Last month, US fund Artisan Partners said it had built up a sizeable stake in Danone in the hope of prompting strategy and personnel changes, weeks after another hedge fund, London-based Bluebell Capital, revealed it had also acquired shares to force changes.

During Faber's reign at Danone, which is one of the world's biggest food companies, it added a mission statement to its statutes combining profitability with social responsibility and environmental targets.

"We want finance to serve the economy, and the economy to serve the people," Faber once said, a view that one unnamed analyst said "certainly irritated financial markets a bit".

But despite Faber's professed care for social issues, Danone in November announced plans to lay off around 2,000 of its 100,000 employees worldwide as part of a project to "reinvent" the company -- and stem a decline in the share price which dropped by about a third in 2020.

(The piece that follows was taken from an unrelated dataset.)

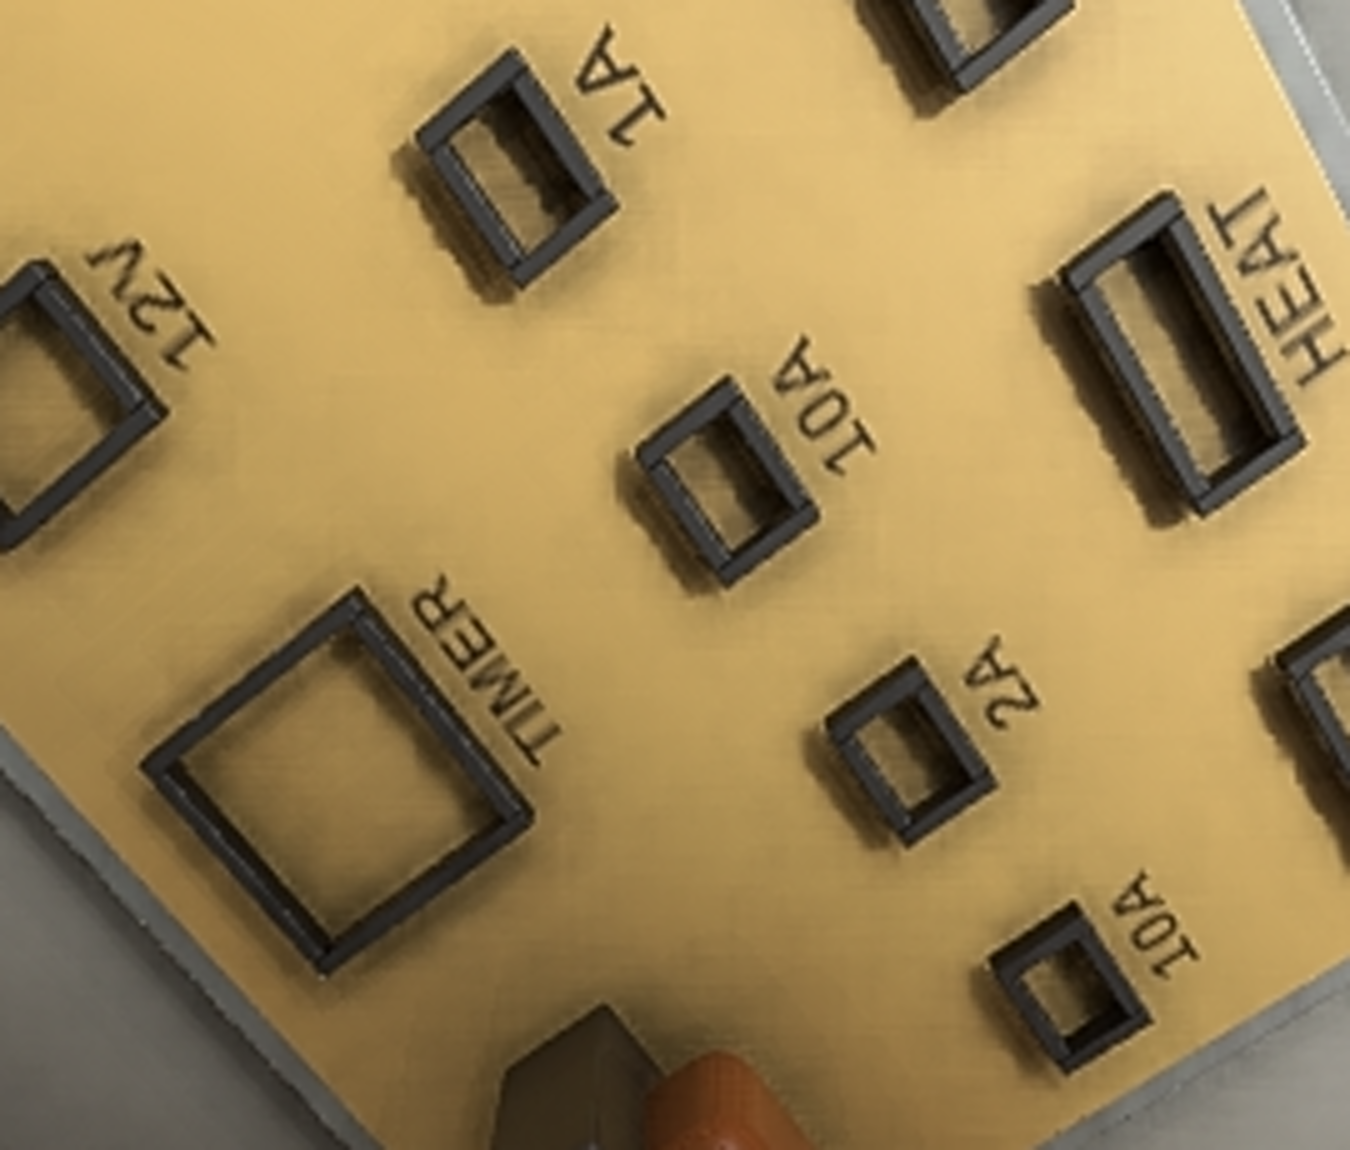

"Unfortunately, the financial performance of Danone is not consistent with the quality of its assets," Artisan wrote to other shareholders in February, adding that it had spent some $1.6 billion to take a stake of over three percent in the firm to make it the third-largest shareholder.

Ahead of Monday's move, investors had already split Faber's dual roles of both board president and chief executive to improve accountability.

While searching for a replacement "with an international profile", Danone named a trio of top managers to head the firm.

The Paris stock market welcomed Faber's departure, with Danone shares trading more than four percent higher in early business Monday.